Pas une réponse. C'est comme s'ils attendaient quelque chose. Mais quoi ?

Quelqu'un sonne chez les Parker. Nous nous dévisageons.

— May a visiblement oublié ses clefs, conclut Peter.

— Mais tu l'as appelé non ? Tu as réussi à l'avoir ?

— Non. Elle n'avait peut-être plus de batterie sur son téléphone portable, songe-t-il.

Il est agacé de devoir se lever et il insiste pour que j'y aille à sa place. Je hausse les épaules et me dirige vers la porte d'entrée.

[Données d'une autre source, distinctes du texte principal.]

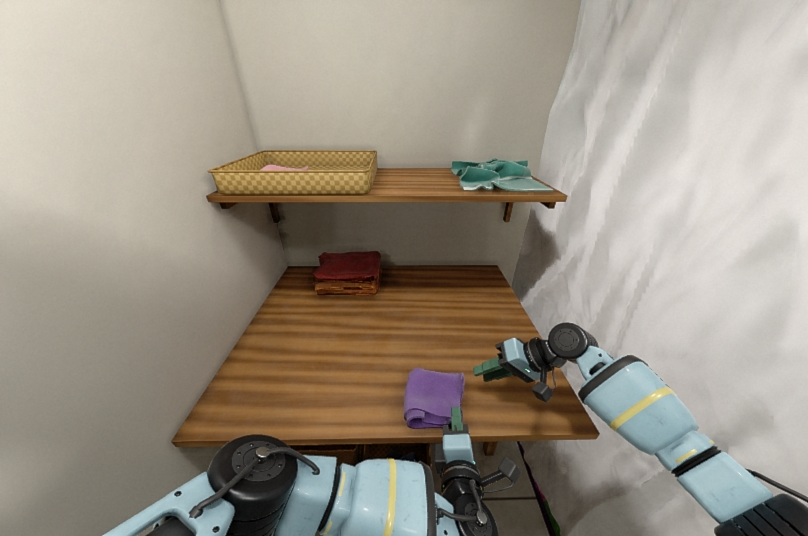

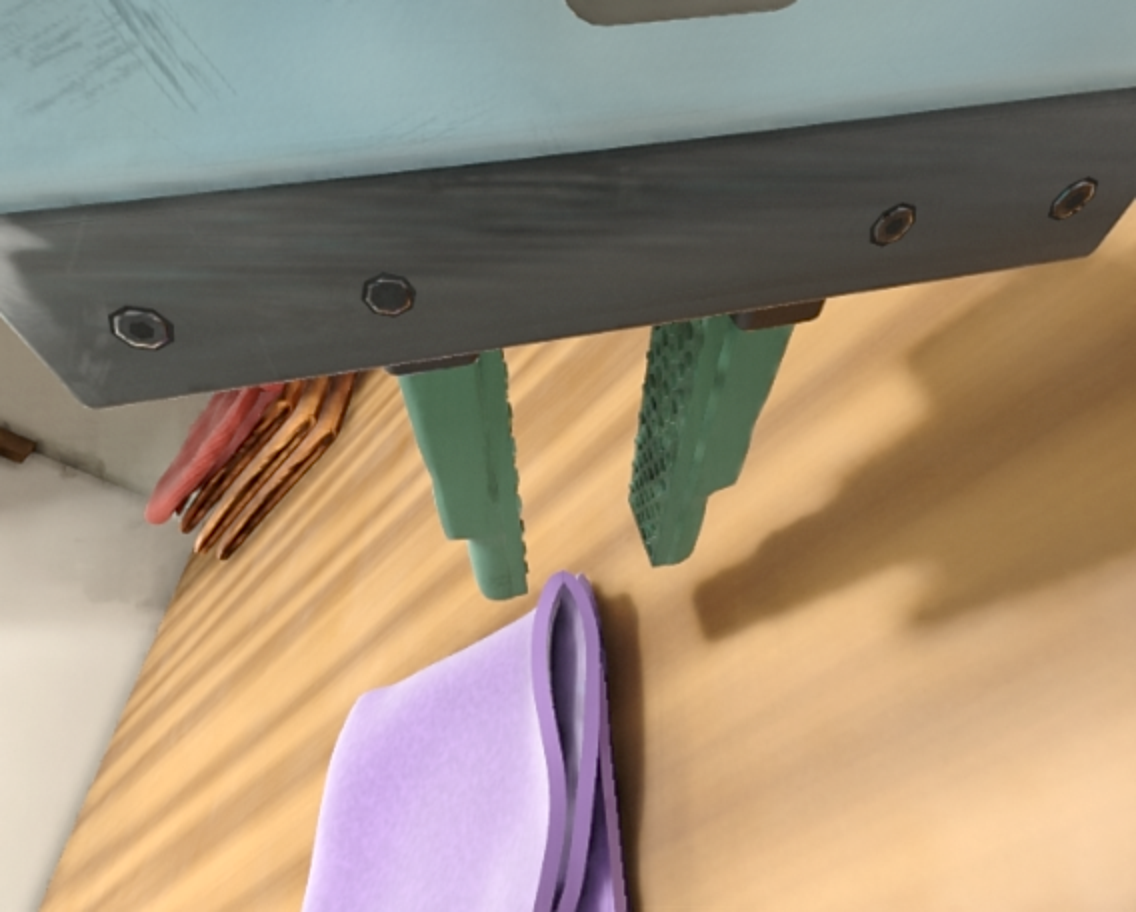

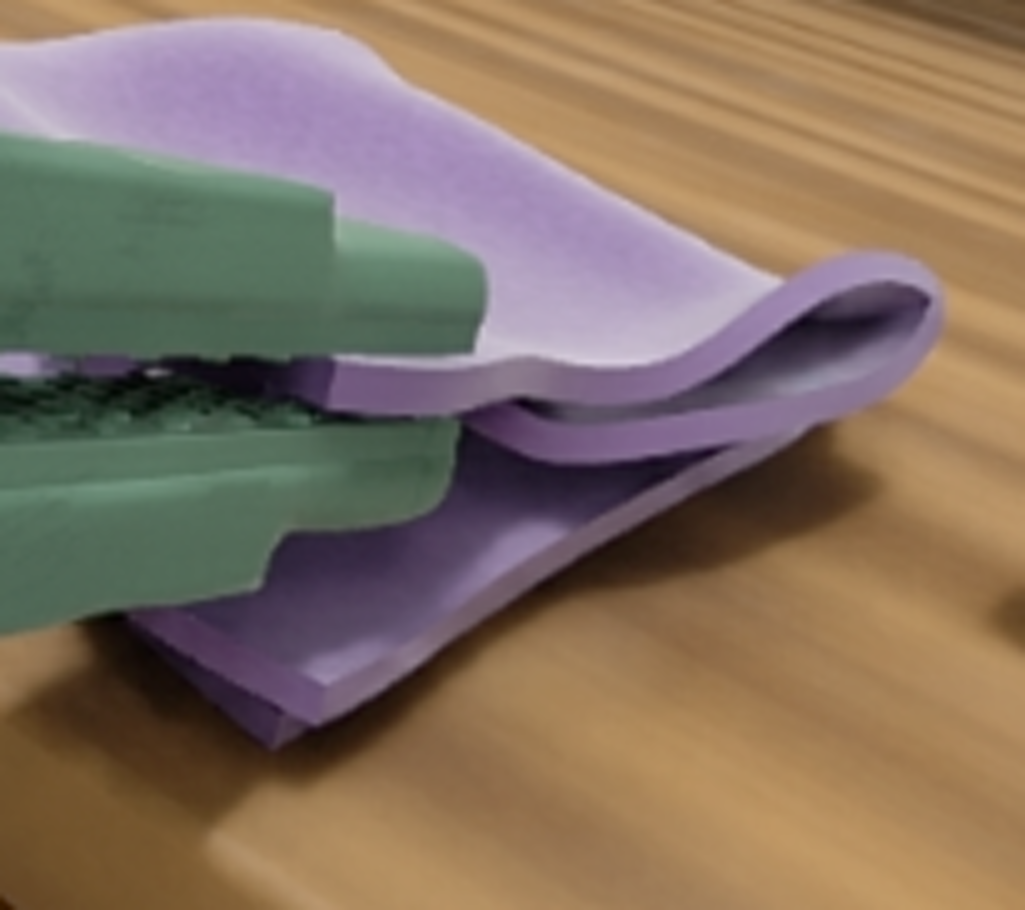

Il n'y a personne, je baisse les yeux et un paquet a été déposé au pied de la porte. Il était assez volumineux. Un sourcil se lève sur mon visage, intrigué, il y a seulement écrit que c'était destiné à Peter. Je le ramène dans le salon.

— Alors comme ça on a un admirateur secret ?

— Ce n'est pas pour moi, mais pour toi, rigolais-je en lui tirant la langue.

— Pour moi ?

— Fais attention, je risque d'être jalouse.

Je fais mine de bouder en croisant les bras. Il pouffe de rire avant de me tirer vers lui jusqu'au canapé à l'aide de mon t-shirt.

— Tu ne bouderas point. Sous mon toit en tout cas. Ce n'est pas de ma faute si je suis aussi célèbre.

— C'est ça. Ça aurait très bien pu être pour moi ! Grimaçais-je en lui donnant une gentille tape sur la cuisse.

— AÏE ! Souffre-t-il en se massant l'endroit que j'ai visé.

Il est tellement robuste que je sais pertinemment qu'il ne sent rien. Que ce n'est que de la comédie pour se moquer de moi. Un petit tsssss sort de ma bouche et jelui donne le paquet, il l'ouvre. Une cassette vidéo est à l'intérieur, pas de mot pour expliquer pourquoi on lui en envoie une. Même si nous avons fouillé dedans. Peter se dirige vers la télévision et la rentre dans un magnétoscope. Oui, toute la maison des Parker n'est pas modernisée, seulement la chambre de Peter. May n'est pas vraiment branchée geek. Ils ont déjà le câble, c'est suffisant. Il allume la télévision et met en marche la vidéo.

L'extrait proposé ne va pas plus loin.